Chemists learn to knot their molecules

The quest to make molecules shaped like knots gives flight to chemists' imaginations. It also challenges their molecule-building ingenuity, a basic exercise that can later prove useful for more practical pursuits such as drug sesign.

After four years of laboratory effort, chemist Qun Yi Zheng of the University of Colorado in Boulder has come up with a "hook and ladder" approach for making knotted compounds. At last week's meeting of the American Chemical Society in Washington, D.C., he reported that his procedure has yielded a candidate molecular knot. Zheng suspects it may have a clover-like trefoil shape, similar to a molecule synthesized last year by French chemists using a different method, or an even twistier figure-8 shape. He is now performing structural analyses to determine the actual conformation.
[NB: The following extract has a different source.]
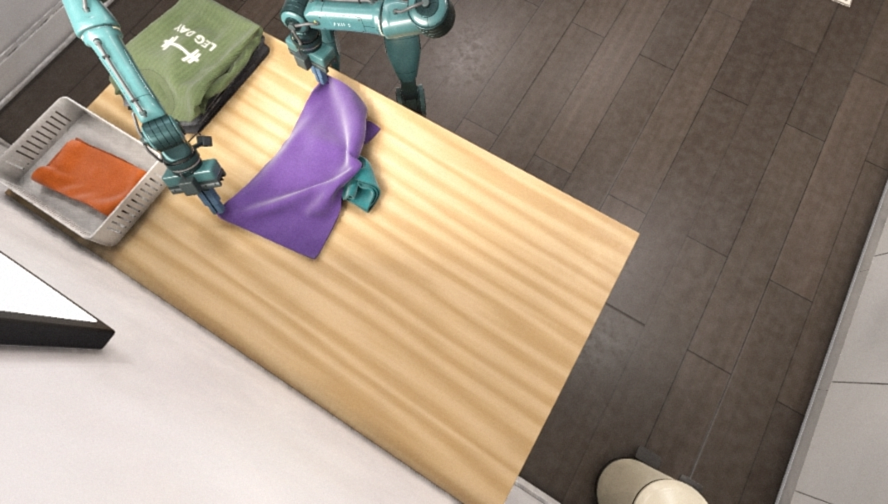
The making of a molecular knot involves sequences of reactions in which molecular laces thread through molecular loops and then tie together, sometimes with twists, to form finished knots. The same assemblies can tie together with different twists to yield several related structures. Zheng and his supervisor, David M. Walba, refer to these products as topological isomers.
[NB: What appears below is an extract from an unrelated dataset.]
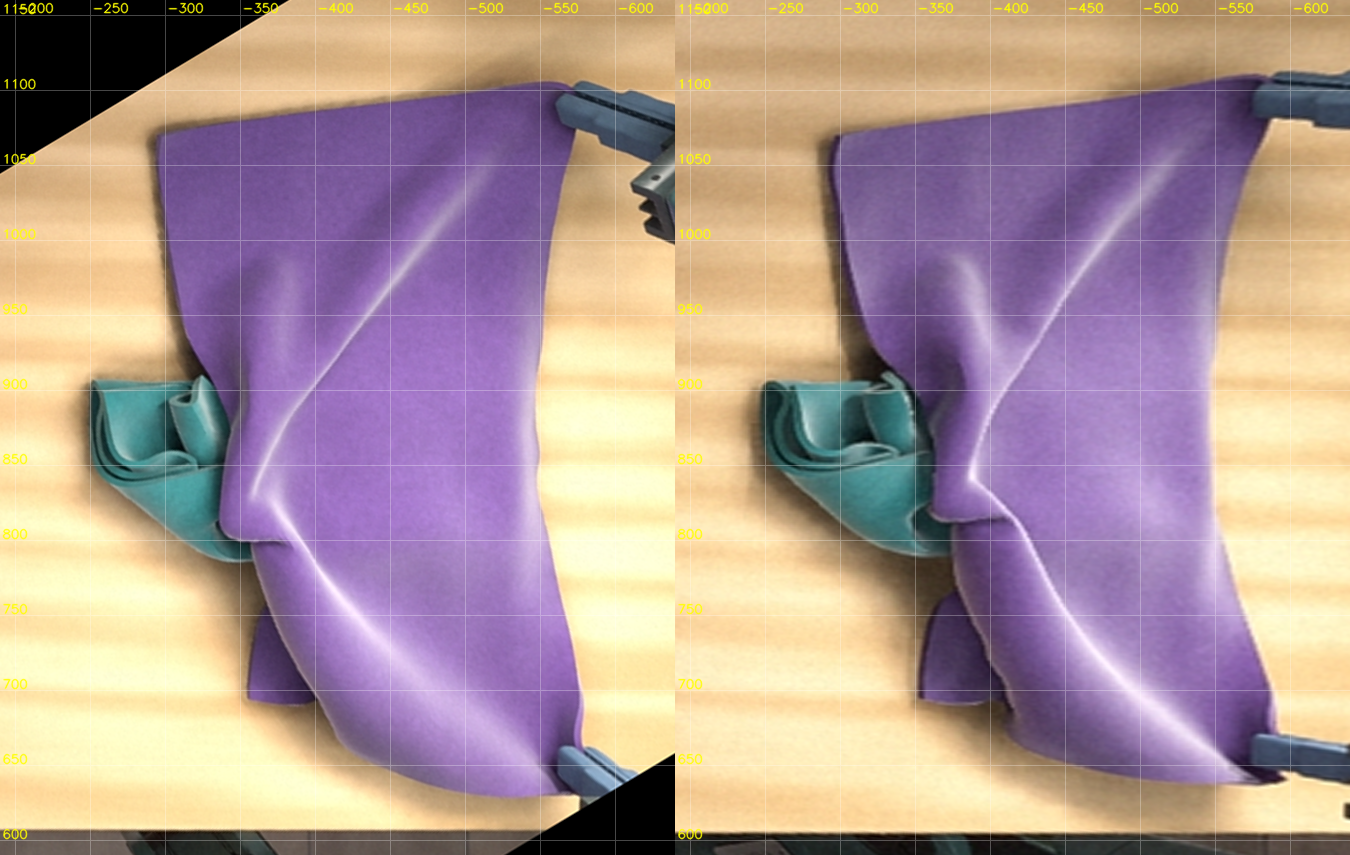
More familiar to chemists are geometric isomers, in which the same atoms arrange in different spatial patterns, and stereoisomers, in which atoms arrange range in different orientations around an atomic hub.

Zheng begins his synthesis of molecular knots by constructing a "hook," which looks like a ring with two dangling chemical groups. He temporarily "caps" these to protect them during further reactions. Next, he threads a semicircular molecular segment through the hook's opening and joins it with another semicircular segment, which has a pair of alcohol groups at the far end. He then elongates these with flexible molecular segments.
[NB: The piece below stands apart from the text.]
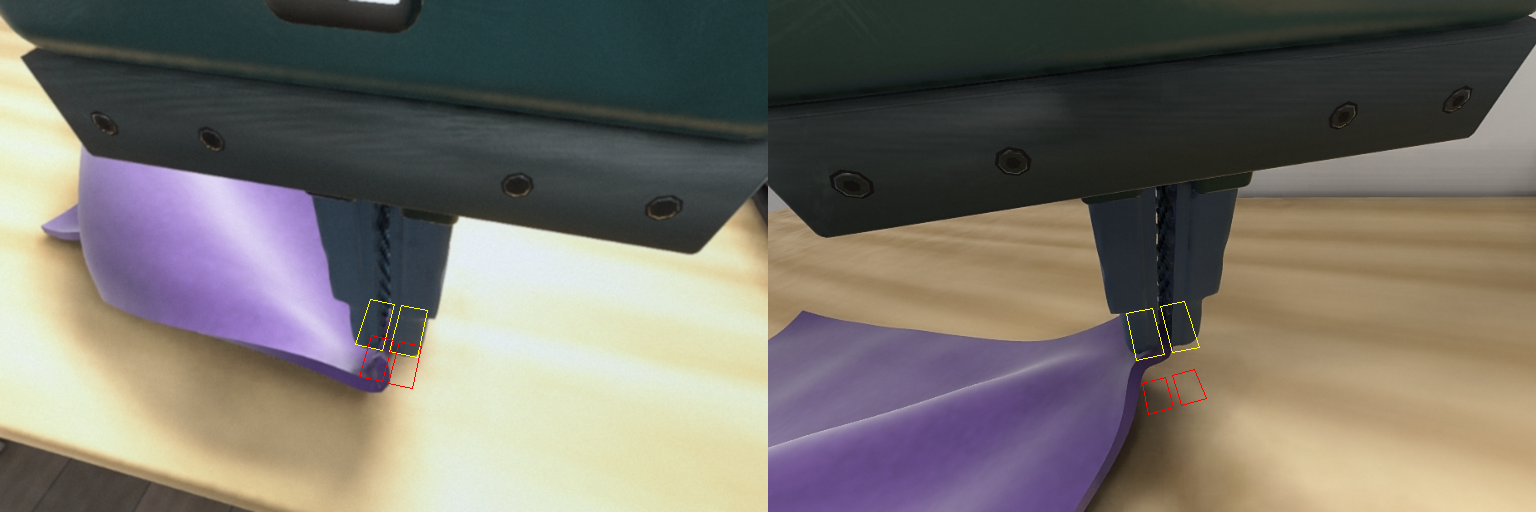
To set the stage for the final tying of the knot, Zheng tips the elongated segments with iodine atoms and replaces the protective caps on the hook's far end with reactive alcohol groups. The final steps involve linking the sets of iodine-and alcohol-tipped ends and breaking a couple of rigid double bonds, which earlier served structure-directing roles and which look like ladder rungs in sketches of the molecules. The four ends link in any of three possible ways that differ in the number of half-twists the ends make before joining. Molecules with no, one and two twists yield a ring, a trefoil knot or a figure-8 knot, respectively.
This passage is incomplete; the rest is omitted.